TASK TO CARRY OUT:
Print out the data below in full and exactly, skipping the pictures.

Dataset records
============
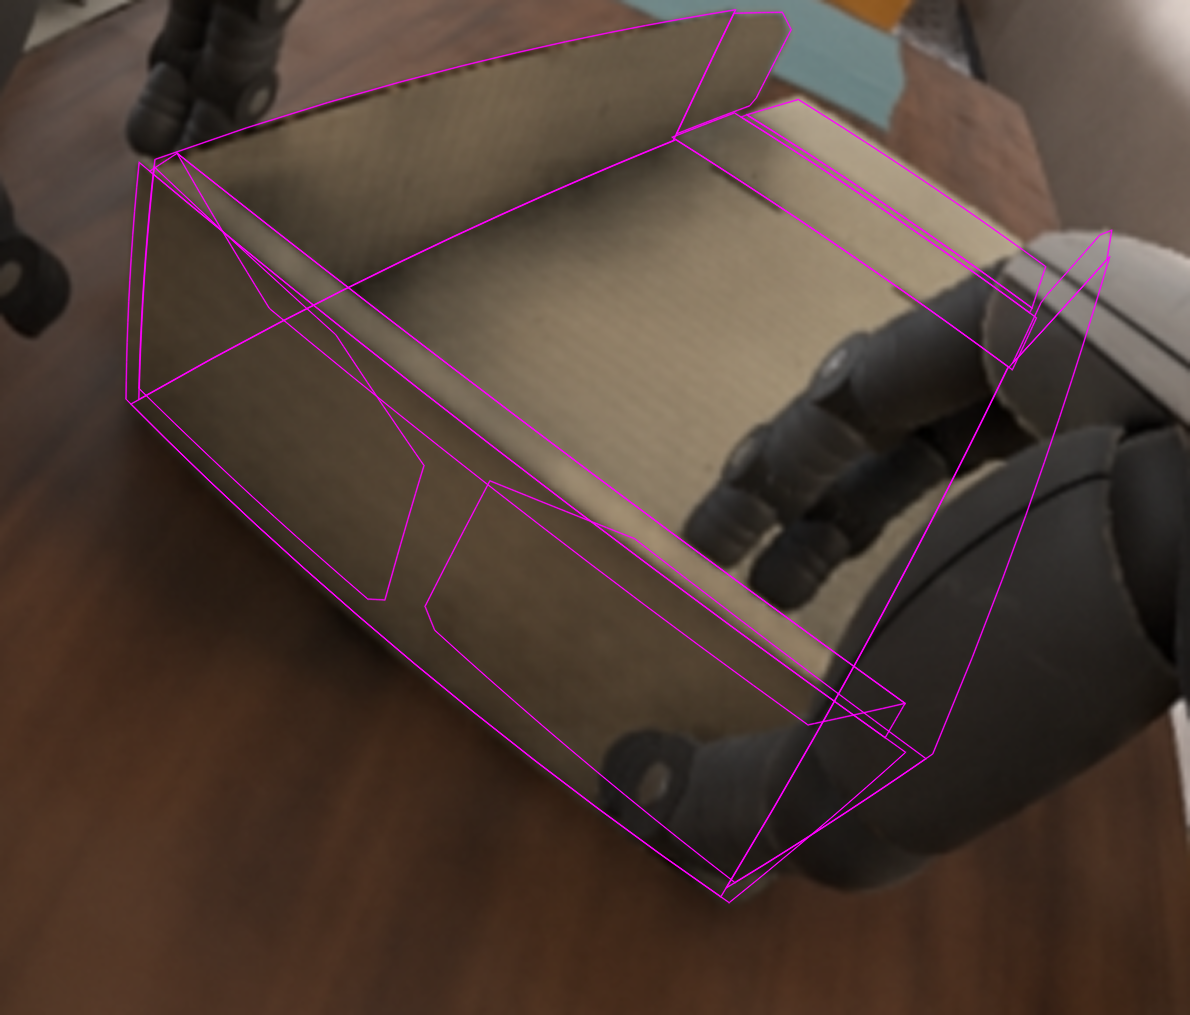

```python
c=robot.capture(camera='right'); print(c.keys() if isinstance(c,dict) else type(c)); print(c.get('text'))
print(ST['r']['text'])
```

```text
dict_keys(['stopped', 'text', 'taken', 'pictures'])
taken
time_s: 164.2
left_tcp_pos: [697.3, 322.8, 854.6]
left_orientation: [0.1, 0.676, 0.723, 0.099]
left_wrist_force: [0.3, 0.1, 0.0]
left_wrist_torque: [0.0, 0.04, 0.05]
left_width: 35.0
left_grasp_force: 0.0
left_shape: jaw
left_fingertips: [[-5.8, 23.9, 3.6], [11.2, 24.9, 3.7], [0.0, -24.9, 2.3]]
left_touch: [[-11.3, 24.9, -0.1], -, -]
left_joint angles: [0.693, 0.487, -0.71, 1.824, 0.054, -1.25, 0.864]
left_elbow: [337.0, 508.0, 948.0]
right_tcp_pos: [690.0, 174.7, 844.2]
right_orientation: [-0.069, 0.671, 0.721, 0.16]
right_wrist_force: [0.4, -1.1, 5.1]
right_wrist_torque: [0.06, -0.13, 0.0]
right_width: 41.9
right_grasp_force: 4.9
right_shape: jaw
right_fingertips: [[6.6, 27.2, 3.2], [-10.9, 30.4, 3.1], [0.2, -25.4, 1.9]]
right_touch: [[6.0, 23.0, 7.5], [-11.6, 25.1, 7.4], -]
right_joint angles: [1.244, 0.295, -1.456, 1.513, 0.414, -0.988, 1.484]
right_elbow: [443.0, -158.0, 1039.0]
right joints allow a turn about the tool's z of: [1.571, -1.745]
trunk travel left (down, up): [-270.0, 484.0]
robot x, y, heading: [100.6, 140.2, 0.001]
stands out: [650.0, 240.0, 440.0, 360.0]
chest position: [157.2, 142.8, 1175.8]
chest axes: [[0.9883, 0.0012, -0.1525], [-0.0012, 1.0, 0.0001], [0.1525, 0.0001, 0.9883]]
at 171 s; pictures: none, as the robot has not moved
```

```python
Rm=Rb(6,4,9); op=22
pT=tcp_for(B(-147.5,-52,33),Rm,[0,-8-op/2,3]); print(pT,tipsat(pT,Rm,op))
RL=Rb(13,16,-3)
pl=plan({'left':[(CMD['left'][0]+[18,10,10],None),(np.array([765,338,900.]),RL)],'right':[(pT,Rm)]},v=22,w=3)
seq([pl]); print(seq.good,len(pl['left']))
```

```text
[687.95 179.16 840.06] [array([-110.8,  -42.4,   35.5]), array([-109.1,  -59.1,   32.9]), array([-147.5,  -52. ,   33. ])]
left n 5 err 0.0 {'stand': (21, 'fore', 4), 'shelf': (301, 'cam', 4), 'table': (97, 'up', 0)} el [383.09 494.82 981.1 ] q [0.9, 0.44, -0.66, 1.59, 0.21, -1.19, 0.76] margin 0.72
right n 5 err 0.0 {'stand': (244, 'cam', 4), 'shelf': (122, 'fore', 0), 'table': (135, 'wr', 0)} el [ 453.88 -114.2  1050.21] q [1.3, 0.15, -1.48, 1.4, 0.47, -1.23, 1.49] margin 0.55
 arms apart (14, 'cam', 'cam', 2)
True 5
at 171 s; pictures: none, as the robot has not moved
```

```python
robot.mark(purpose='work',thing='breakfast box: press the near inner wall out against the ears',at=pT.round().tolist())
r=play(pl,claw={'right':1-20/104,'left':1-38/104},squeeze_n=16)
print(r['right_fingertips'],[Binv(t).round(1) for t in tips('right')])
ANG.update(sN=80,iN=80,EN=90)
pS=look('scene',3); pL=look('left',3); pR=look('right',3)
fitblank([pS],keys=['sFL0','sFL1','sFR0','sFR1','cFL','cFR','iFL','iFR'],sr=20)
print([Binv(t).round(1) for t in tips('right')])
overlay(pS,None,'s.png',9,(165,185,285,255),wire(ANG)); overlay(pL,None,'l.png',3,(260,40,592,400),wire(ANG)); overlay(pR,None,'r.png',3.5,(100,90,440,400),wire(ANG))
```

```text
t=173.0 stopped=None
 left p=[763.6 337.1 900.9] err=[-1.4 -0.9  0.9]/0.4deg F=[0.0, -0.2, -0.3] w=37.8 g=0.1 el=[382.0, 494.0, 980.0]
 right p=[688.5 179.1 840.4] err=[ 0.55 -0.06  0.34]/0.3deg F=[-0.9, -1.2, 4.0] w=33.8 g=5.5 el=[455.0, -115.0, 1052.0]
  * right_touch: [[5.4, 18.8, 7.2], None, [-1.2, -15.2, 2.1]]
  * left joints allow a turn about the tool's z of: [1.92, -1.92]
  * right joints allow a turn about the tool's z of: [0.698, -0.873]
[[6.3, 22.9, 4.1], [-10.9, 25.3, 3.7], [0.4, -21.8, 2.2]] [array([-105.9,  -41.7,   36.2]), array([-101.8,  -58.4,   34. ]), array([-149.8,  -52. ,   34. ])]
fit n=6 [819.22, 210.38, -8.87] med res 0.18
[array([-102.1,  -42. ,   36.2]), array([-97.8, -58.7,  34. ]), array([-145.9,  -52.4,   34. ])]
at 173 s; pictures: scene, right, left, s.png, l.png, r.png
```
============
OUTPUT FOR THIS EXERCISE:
```python
c=robot.capture(camera='right'); print(c.keys() if isinstance(c,dict) else type(c)); print(c.get('text'))
print(ST['r']['text'])
```

```text
dict_keys(['stopped', 'text', 'taken', 'pictures'])
taken
time_s: 164.2
left_tcp_pos: [697.3, 322.8, 854.6]
left_orientation: [0.1, 0.676, 0.723, 0.099]
left_wrist_force: [0.3, 0.1, 0.0]
left_wrist_torque: [0.0, 0.04, 0.05]
left_width: 35.0
left_grasp_force: 0.0
left_shape: jaw
left_fingertips: [[-5.8, 23.9, 3.6], [11.2, 24.9, 3.7], [0.0, -24.9, 2.3]]
left_touch: [[-11.3, 24.9, -0.1], -, -]
left_joint angles: [0.693, 0.487, -0.71, 1.824, 0.054, -1.25, 0.864]
left_elbow: [337.0, 508.0, 948.0]
right_tcp_pos: [690.0, 174.7, 844.2]
right_orientation: [-0.069, 0.671, 0.721, 0.16]
right_wrist_force: [0.4, -1.1, 5.1]
right_wrist_torque: [0.06, -0.13, 0.0]
right_width: 41.9
right_grasp_force: 4.9
right_shape: jaw
right_fingertips: [[6.6, 27.2, 3.2], [-10.9, 30.4, 3.1], [0.2, -25.4, 1.9]]
right_touch: [[6.0, 23.0, 7.5], [-11.6, 25.1, 7.4], -]
right_joint angles: [1.244, 0.295, -1.456, 1.513, 0.414, -0.988, 1.484]
right_elbow: [443.0, -158.0, 1039.0]
right joints allow a turn about the tool's z of: [1.571, -1.745]
trunk travel left (down, up): [-270.0, 484.0]
robot x, y, heading: [100.6, 140.2, 0.001]
stands out: [650.0, 240.0, 440.0, 360.0]
chest position: [157.2, 142.8, 1175.8]
chest axes: [[0.9883, 0.0012, -0.1525], [-0.0012, 1.0, 0.0001], [0.1525, 0.0001, 0.9883]]
at 171 s; pictures: none, as the robot has not moved
```

```python
Rm=Rb(6,4,9); op=22
pT=tcp_for(B(-147.5,-52,33),Rm,[0,-8-op/2,3]); print(pT,tipsat(pT,Rm,op))
RL=Rb(13,16,-3)
pl=plan({'left':[(CMD['left'][0]+[18,10,10],None),(np.array([765,338,900.]),RL)],'right':[(pT,Rm)]},v=22,w=3)
seq([pl]); print(seq.good,len(pl['left']))
```

```text
[687.95 179.16 840.06] [array([-110.8,  -42.4,   35.5]), array([-109.1,  -59.1,   32.9]), array([-147.5,  -52. ,   33. ])]
left n 5 err 0.0 {'stand': (21, 'fore', 4), 'shelf': (301, 'cam', 4), 'table': (97, 'up', 0)} el [383.09 494.82 981.1 ] q [0.9, 0.44, -0.66, 1.59, 0.21, -1.19, 0.76] margin 0.72
right n 5 err 0.0 {'stand': (244, 'cam', 4), 'shelf': (122, 'fore', 0), 'table': (135, 'wr', 0)} el [ 453.88 -114.2  1050.21] q [1.3, 0.15, -1.48, 1.4, 0.47, -1.23, 1.49] margin 0.55
 arms apart (14, 'cam', 'cam', 2)
True 5
at 171 s; pictures: none, as the robot has not moved
```

```python
robot.mark(purpose='work',thing='breakfast box: press the near inner wall out against the ears',at=pT.round().tolist())
r=play(pl,claw={'right':1-20/104,'left':1-38/104},squeeze_n=16)
print(r['right_fingertips'],[Binv(t).round(1) for t in tips('right')])
ANG.update(sN=80,iN=80,EN=90)
pS=look('scene',3); pL=look('left',3); pR=look('right',3)
fitblank([pS],keys=['sFL0','sFL1','sFR0','sFR1','cFL','cFR','iFL','iFR'],sr=20)
print([Binv(t).round(1) for t in tips('right')])
overlay(pS,None,'s.png',9,(165,185,285,255),wire(ANG)); overlay(pL,None,'l.png',3,(260,40,592,400),wire(ANG)); overlay(pR,None,'r.png',3.5,(100,90,440,400),wire(ANG))
```

```text
t=173.0 stopped=None
 left p=[763.6 337.1 900.9] err=[-1.4 -0.9  0.9]/0.4deg F=[0.0, -0.2, -0.3] w=37.8 g=0.1 el=[382.0, 494.0, 980.0]
 right p=[688.5 179.1 840.4] err=[ 0.55 -0.06  0.34]/0.3deg F=[-0.9, -1.2, 4.0] w=33.8 g=5.5 el=[455.0, -115.0, 1052.0]
  * right_touch: [[5.4, 18.8, 7.2], None, [-1.2, -15.2, 2.1]]
  * left joints allow a turn about the tool's z of: [1.92, -1.92]
  * right joints allow a turn about the tool's z of: [0.698, -0.873]
[[6.3, 22.9, 4.1], [-10.9, 25.3, 3.7], [0.4, -21.8, 2.2]] [array([-105.9,  -41.7,   36.2]), array([-101.8,  -58.4,   34. ]), array([-149.8,  -52. ,   34. ])]
fit n=6 [819.22, 210.38, -8.87] med res 0.18
[array([-102.1,  -42. ,   36.2]), array([-97.8, -58.7,  34. ]), array([-145.9,  -52.4,   34. ])]
at 173 s; pictures: scene, right, left, s.png, l.png, r.png
```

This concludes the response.